También puede tener un contenedor especial, coleccionable o personalizado para construir una experiencia de consumo diferente.

La gratificación emocional también existe.

En esta entrevista Maria Sharapova cuenta que para vender su línea de dulces -no libres de sellos- apostó al diseño de producto, estética del packaging y al autocontrol del adulto para no excederse. Habrá que ver qué pasa si obligan a aplicar sellos que hagan el packaging menos atractivo.

Facilitar el control de la porción también agrega valor. Como los productos que vienen cortados en bocados pequeños o separados ya en dosis individuales. Incluso el envase puede permitir guardar para comer más tarde mediante cierre hermético o similar.

¿Qué hacer cuando no hay nada que hacer?

Los productos -altos en- van a seguir existiendo al menos por un tiempo más. Si la marca tiene seguidores y se vende a pesar de todo, lo que queda es reforzar la relación con los consumidores.
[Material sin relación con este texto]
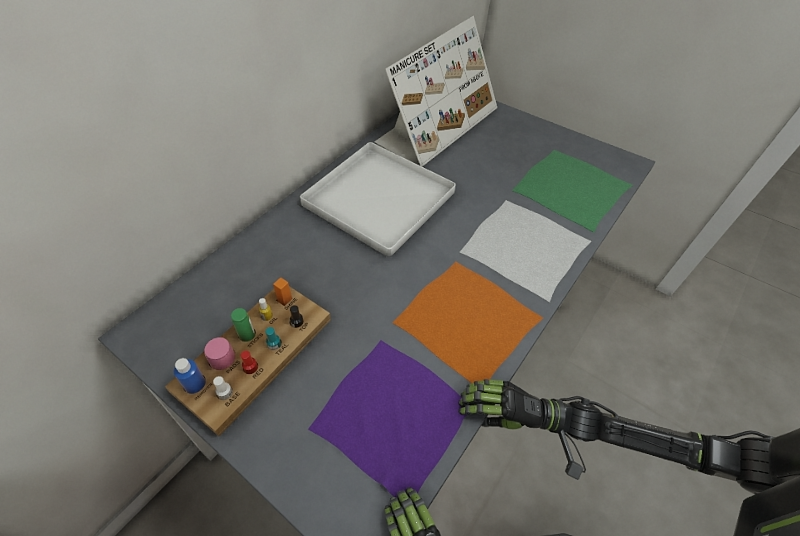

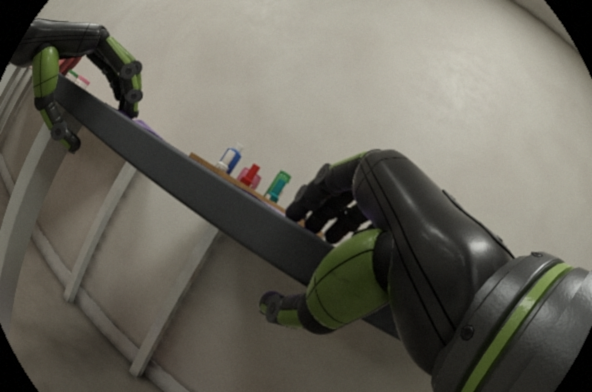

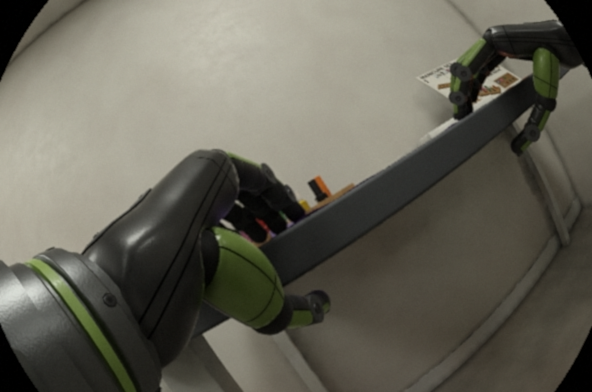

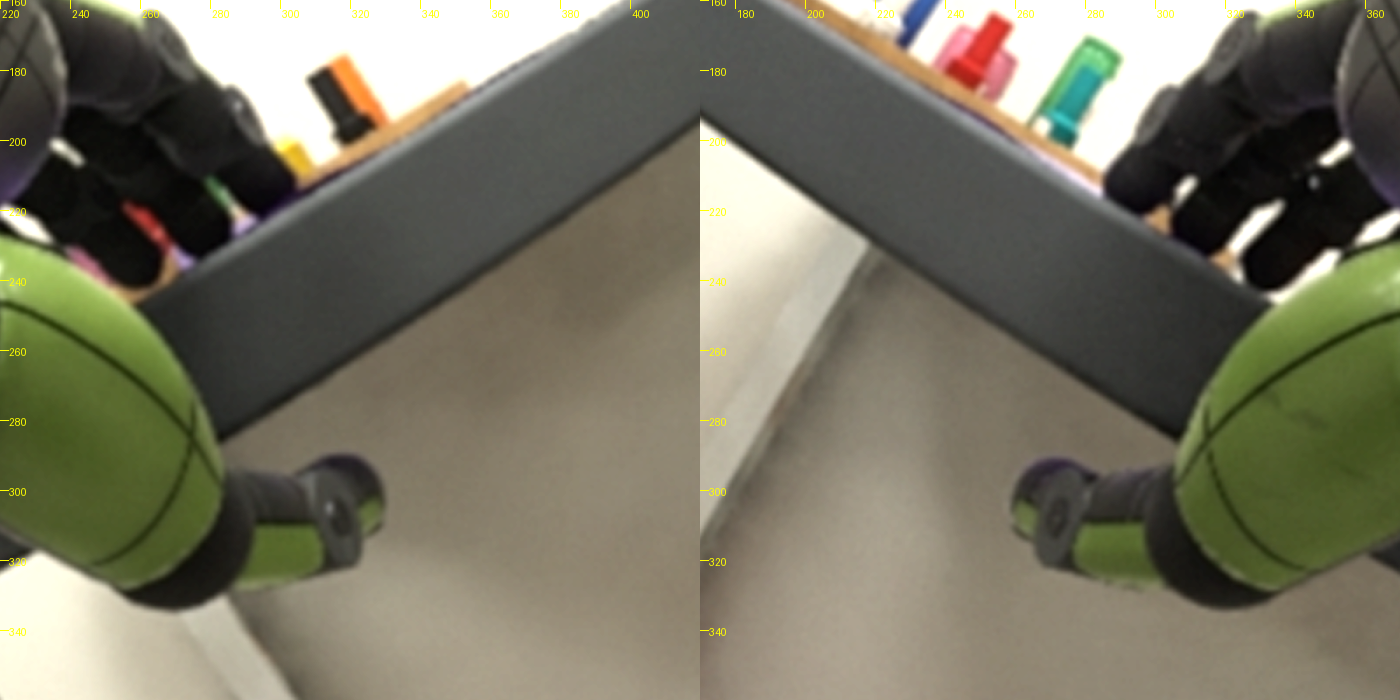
Lanzar ediciones personalizadas donde cada persona pueda elegir un diseño original o intervenir para que lo sientan propio y quede guardado en un rincón de su corazón.

Conectar desde el lado emocional de las personas te hace especial.

Esto debe estar enlazado con redes sociales o con realidad aumentada. El celular/móvil está en mano de todo el mundo, y el packaging también. ¡Feliz coincidencia! 🤳

Para asegurar la continuidad de la marca lo mejor es tener al menos un desarrollo de producto libre de sellos. Quizás no sea lo que sostenga la marca hoy, pero lo será mañana.